Le riforme costituzionali bocciate sette anni fa dagli italiani in un referendum rimangono sbagliate anche oggi (e domani). Peggio se vengono presentate come carta di accreditamento e/o di scambio. Il confronto fra le diverse proposte può utilmente essere informale, ma il luogo del confronto formale è e deve rimanere, anche in più modalità, il parlamento. Incontrarsi e parlarsi è cortesia istituzionale, ma carta parla. I modelli istituzionali sono inevitabilmente complessi e richiedono conoscenze approfondite che non sono mai esclusivamente giuridiche.

La storia e la strutturazione di un sistema politico-partitico sono indispensabili per prevedere entro i limiti del possibile, le conseguenze pratiche di ciascun modello. Le motivazioni della proposta di uno o altro modello sono decisive non solo per il loro confronto, ma per quella essenziale opera pedagogica che consiste nel coinvolgere la cittadinanza, come si fece nel 1946-47 e nel 2016. Non è sufficiente dire “siamo sempre stati favorevoli (contrari) all’elezione popolare diretta del Presidente della Repubblica” per legittimare quella scelta né il suo ripudio.

Giova anche ripetere che l’elezione popolare del presidente della Repubblica, un cardine costituzionale del presidenzialismo Usa e dei sistemi politici latino-americani nonché dei semipresidenzialismi in Francia, Europa centro-orientale (non in Ungheria), alcuni paesi africani francofoni, Taiwan, non è in nessun modo assimilabile all’elezione popolare del primo ministro, attuata unicamente in Israele per tre volte e poi abbandonata perché disfunzionale.

Avere vagamente il semipresidenzialismo nel proprio programma elettorale del quale, in senso molto lato, si può vantare l’approvazione da parte dei propri elettori, non significa affatto essere investititi di un mandato. Nessun mandato a osteggiare qualsiasi riforma può essere contrapposto dalle opposizioni. Comunque, in democrazia, nessuno può esercitare veti. In una democrazia parlamentare il parlamento è sovrano. I riformatori costituzionali hanno la possibilità di procedere osservando le regole che presiedono alla formulazione, discussione, approvazione dei loro testi senza forzature.

Variamente, qualche volta riprovevolmente, strattonati da una parte o dall’altra, i Costituenti erano pienamente consapevoli dell’eventualità di revisioni. A cominciare, mi piace sottolineare dalla stabilizzazione del governo, ordine del giorno Perassi, il quale, certo, sarebbe favorevole al voto di sfiducia costruttivo.
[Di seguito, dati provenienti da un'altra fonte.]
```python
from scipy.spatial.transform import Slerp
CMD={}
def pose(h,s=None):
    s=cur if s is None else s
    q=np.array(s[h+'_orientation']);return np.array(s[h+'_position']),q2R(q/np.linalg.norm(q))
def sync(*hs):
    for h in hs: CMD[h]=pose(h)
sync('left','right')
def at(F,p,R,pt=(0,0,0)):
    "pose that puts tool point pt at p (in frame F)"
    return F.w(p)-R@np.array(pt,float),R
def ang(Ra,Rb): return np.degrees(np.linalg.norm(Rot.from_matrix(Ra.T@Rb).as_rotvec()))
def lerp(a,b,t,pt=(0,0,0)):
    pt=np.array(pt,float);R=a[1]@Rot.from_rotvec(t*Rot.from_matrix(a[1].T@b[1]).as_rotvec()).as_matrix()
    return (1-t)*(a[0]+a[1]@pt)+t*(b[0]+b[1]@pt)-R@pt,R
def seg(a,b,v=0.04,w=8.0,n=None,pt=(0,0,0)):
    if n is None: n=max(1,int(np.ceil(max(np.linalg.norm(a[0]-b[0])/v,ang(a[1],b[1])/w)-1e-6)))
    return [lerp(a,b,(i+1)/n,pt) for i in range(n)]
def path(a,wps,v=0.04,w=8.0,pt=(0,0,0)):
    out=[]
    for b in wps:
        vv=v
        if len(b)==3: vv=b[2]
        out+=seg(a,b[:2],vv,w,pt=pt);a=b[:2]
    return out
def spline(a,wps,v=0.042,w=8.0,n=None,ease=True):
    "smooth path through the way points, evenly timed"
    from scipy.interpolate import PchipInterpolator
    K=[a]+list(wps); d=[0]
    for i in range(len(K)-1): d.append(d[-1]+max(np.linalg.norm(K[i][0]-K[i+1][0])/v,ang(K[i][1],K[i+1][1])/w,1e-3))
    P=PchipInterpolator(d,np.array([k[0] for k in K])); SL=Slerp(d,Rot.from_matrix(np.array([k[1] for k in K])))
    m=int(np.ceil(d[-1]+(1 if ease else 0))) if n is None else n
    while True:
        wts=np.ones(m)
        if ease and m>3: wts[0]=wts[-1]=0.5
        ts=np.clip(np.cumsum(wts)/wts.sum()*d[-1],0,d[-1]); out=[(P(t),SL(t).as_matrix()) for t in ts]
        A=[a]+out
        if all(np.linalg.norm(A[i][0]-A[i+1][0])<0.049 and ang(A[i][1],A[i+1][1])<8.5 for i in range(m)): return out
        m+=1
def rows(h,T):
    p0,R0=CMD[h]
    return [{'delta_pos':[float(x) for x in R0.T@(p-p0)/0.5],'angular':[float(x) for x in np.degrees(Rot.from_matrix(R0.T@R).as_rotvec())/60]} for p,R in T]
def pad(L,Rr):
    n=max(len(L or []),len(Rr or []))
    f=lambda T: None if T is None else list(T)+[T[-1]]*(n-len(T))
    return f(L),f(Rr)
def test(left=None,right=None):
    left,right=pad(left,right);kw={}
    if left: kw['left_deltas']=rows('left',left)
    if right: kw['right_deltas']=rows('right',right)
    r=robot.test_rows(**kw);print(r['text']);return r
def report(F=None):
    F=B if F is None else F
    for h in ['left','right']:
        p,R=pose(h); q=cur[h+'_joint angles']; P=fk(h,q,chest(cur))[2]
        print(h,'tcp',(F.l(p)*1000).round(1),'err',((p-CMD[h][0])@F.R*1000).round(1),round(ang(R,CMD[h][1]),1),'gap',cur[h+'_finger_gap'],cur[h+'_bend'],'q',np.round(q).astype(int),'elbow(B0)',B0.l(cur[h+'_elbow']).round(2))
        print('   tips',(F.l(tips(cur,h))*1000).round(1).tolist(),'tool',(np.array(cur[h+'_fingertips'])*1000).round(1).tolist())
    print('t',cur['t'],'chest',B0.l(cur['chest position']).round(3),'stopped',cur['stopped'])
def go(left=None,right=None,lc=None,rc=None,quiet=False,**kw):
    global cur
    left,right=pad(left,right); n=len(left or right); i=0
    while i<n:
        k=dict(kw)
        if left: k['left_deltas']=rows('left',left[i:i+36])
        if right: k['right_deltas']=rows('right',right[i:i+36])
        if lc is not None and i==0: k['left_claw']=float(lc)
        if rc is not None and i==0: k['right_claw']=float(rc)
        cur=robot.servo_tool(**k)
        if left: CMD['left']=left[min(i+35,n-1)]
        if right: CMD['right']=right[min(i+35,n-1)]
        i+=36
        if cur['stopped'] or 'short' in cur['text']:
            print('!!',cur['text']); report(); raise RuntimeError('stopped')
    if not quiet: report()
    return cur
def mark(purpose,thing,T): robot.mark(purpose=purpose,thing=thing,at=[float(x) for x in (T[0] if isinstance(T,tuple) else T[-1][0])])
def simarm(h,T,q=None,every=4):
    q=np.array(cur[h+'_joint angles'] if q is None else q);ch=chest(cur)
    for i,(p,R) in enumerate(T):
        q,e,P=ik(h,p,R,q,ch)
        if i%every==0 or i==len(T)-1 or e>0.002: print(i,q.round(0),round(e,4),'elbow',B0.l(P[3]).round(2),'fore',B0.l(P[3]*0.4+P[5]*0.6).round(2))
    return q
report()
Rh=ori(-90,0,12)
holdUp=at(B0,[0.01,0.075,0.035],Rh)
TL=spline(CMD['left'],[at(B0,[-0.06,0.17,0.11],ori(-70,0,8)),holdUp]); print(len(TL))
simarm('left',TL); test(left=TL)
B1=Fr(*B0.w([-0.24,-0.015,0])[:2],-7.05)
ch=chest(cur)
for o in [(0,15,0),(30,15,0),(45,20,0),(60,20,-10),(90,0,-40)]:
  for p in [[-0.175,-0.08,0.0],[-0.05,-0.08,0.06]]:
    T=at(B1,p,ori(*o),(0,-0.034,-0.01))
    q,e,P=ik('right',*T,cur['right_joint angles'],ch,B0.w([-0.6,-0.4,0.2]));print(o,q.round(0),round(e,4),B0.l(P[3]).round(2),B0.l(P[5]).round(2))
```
Una maggioranza assoluta può fare tutte le riforme che desidera tranne quella della “forma repubblicana” dello stato. Qualsiasi maggioranza parlamentare riformatrice sa che la saggezza dei Costituenti si estese a garantire all’elettorato la possibilità di esprimersi contro quelle riforme in un referendum (costituzionale, quindi non “confermativo”, ma oppositivo). Tanto basti. Il resto si vedrà.